Franzoni, in mobilità i 155 lavoratori

Situazione drammatica. Le reazioni sulla stampa

lunedì 19 maggio 2008
Si è aperta ufficialmente la procedura di mobilità per i 155 lavoratori dello stabilimento tranese della Franzoni Filati. La comunicazione ufficiale è stata inoltrata venerdì dall'azienda alla Agenzia regionale per il lavoro, alla Provincia di Bari ed ai sindacati.

La mobilità potrebbe significare, per i dipendenti della sede di Trani, la perdita di ogni possibilità di ottenere un posto di lavoro in una eventuale azienda alternativa da insediare in quel posto (cosa molto difficile).

Fino a qualche anno fa la Franzoni Filati era uno dei più importanti gruppi cotonieri nazionali, con cinque stabilimenti in Italia, fra cui Trani.
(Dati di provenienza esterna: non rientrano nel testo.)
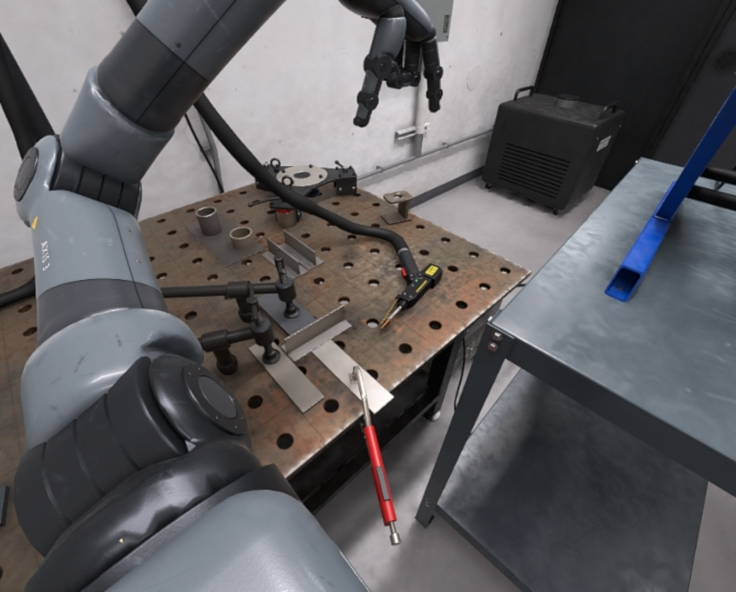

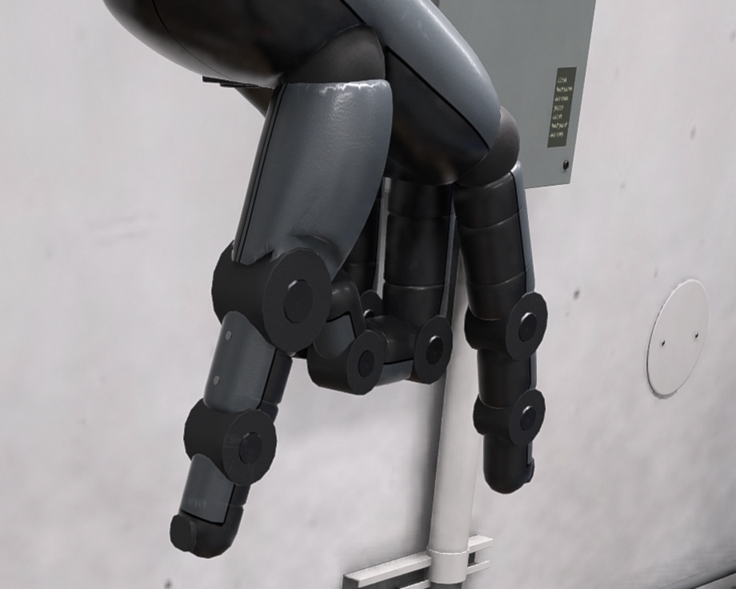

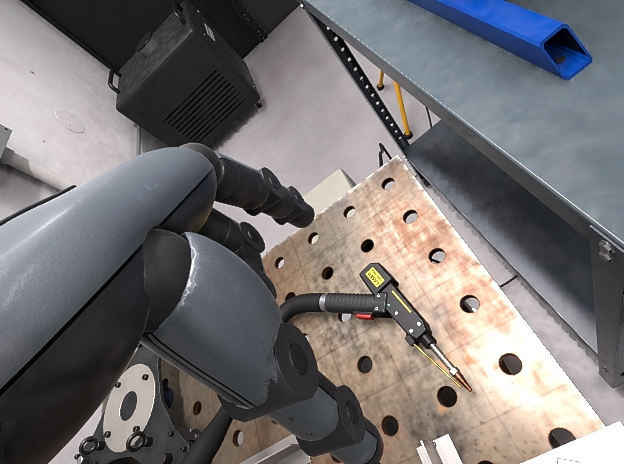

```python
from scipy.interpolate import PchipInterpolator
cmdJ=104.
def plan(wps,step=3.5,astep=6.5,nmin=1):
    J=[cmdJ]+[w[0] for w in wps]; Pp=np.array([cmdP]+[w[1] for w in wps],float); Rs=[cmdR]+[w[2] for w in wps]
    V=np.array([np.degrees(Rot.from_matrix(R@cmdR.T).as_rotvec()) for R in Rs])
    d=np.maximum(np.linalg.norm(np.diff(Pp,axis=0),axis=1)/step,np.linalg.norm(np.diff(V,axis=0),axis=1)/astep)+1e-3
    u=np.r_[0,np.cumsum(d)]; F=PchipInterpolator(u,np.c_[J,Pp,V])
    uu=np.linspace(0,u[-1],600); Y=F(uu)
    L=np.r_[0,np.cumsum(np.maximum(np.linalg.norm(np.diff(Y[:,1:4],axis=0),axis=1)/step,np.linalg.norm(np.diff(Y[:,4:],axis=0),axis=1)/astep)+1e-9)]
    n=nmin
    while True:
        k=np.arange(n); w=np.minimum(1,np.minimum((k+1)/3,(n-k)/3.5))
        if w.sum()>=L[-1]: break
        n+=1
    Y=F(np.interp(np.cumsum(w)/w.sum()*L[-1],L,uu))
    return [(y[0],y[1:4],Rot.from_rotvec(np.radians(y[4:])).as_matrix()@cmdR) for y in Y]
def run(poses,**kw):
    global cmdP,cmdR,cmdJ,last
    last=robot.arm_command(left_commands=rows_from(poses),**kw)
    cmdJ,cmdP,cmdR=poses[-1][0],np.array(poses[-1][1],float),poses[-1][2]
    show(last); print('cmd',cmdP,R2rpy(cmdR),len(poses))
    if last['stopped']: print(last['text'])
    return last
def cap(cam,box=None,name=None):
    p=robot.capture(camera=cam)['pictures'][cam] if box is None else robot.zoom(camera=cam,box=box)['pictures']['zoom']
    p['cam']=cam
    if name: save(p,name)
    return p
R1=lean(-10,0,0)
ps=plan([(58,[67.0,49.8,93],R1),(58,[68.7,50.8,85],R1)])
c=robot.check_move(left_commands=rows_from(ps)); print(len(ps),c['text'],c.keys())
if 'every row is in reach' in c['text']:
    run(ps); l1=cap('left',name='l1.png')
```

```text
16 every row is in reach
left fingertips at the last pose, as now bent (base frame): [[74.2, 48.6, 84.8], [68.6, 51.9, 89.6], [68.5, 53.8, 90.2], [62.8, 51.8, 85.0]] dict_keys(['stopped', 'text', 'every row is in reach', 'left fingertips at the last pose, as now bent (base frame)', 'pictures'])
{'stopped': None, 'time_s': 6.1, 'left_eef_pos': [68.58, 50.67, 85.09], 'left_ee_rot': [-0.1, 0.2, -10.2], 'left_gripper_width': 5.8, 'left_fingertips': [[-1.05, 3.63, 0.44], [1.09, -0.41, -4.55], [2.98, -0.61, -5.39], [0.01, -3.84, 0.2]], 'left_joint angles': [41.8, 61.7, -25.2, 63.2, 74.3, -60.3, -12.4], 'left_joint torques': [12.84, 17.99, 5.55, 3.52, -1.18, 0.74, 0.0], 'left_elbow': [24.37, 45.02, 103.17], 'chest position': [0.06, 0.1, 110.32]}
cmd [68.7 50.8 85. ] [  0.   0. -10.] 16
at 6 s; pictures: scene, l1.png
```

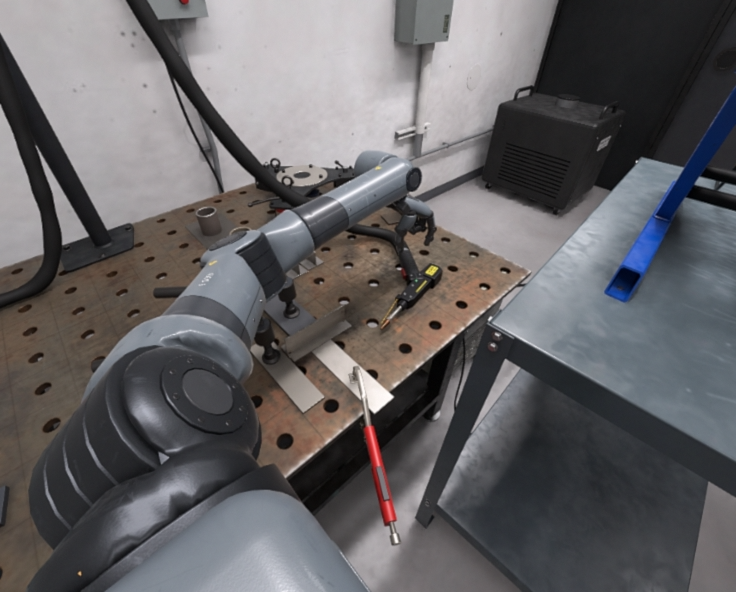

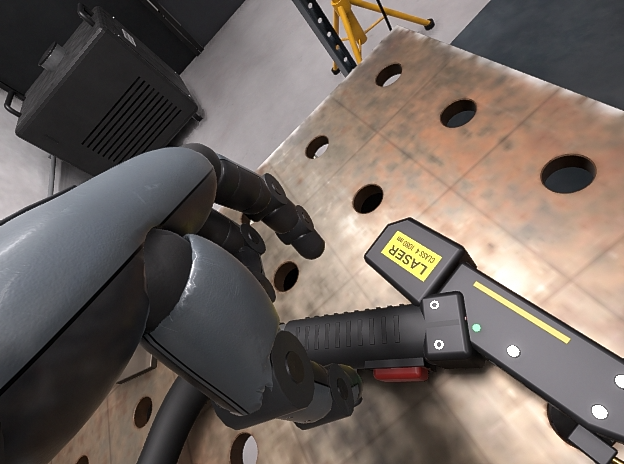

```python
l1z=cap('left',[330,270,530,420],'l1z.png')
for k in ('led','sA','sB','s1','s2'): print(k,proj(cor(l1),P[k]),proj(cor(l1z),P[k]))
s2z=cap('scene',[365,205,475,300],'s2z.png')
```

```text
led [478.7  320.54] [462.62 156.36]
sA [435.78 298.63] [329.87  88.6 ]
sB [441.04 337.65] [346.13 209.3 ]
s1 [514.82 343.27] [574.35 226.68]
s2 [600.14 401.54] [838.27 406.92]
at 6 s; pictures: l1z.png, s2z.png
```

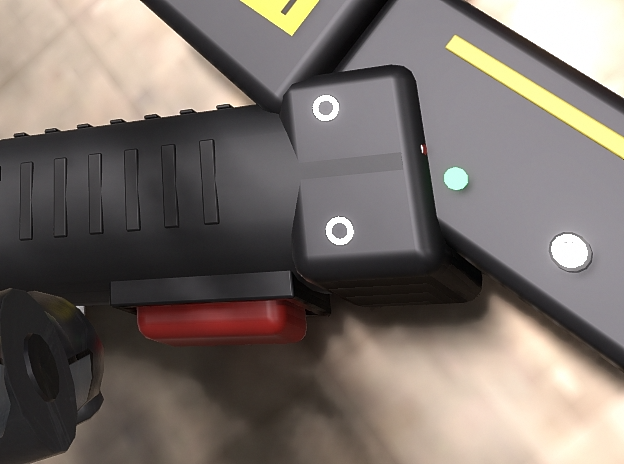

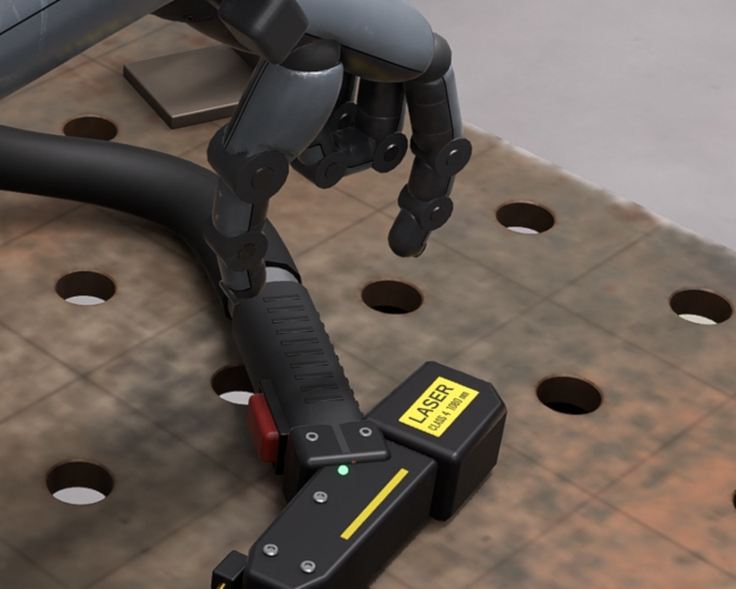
Dopo aver compiuto importanti investimenti per lo sviluppo dei suoi stabilimenti, la Franzoni ha cominciato a chiudere con sensibili perdite di bilancio che hanno prodotto, oltre ad una riduzione degli investimenti, la chiusura di tutte le sedi ad eccezione di quella centrale di Esine.

Lo stabilimento di Trani, aperto nel 1990 con i fondi della legge ex 488, ha patito la profonda crisi a cavallo tra il 2006 ed il 2007. Nel luglio scorso aveva cessato l'attività. A partire da settembre 2007, i dipendenti sono finiti in cassa integrazione straordinaria. Adesso il provvedimento di mobilità, accolto con preoccupazione un pò da tutti, come testimoniano le dichiarazioni raccolte dai giornali.

Sul "Corriere del Mezzogiorno", il rappresentante della Uilta Uil della Franzoni, Mimmo Cognetti ha dichiarato: «Per bloccare le procedure occorre trovare un'altra società disposta a riconvertire. Solo così la mobilità non andrebbe avanti e si potrebbe ottenere un periodo ulteriore di cassa integrazione. Se così non fosse, i dipendenti dal 17 settembre prossimo verrebbero messi in mobilità per un anno e poi stop».

Sulla "Gazzetta" è stato riportato un intervento del sindaco di Trani, Giuseppe Tarantini: «È una notizia che prima o poi ci aspettavamo. Noi stiamo andando avanti sperando, attraverso il rapporto con la Regione, di riuscire a dare una risposta alla domanda di occupazione di queste persone. Da soli non possiamo fare molto, ma stiamo mettendo a disposizione tutto quello che è possibile per cercare di andare incontro alle esigenze di queste famiglie».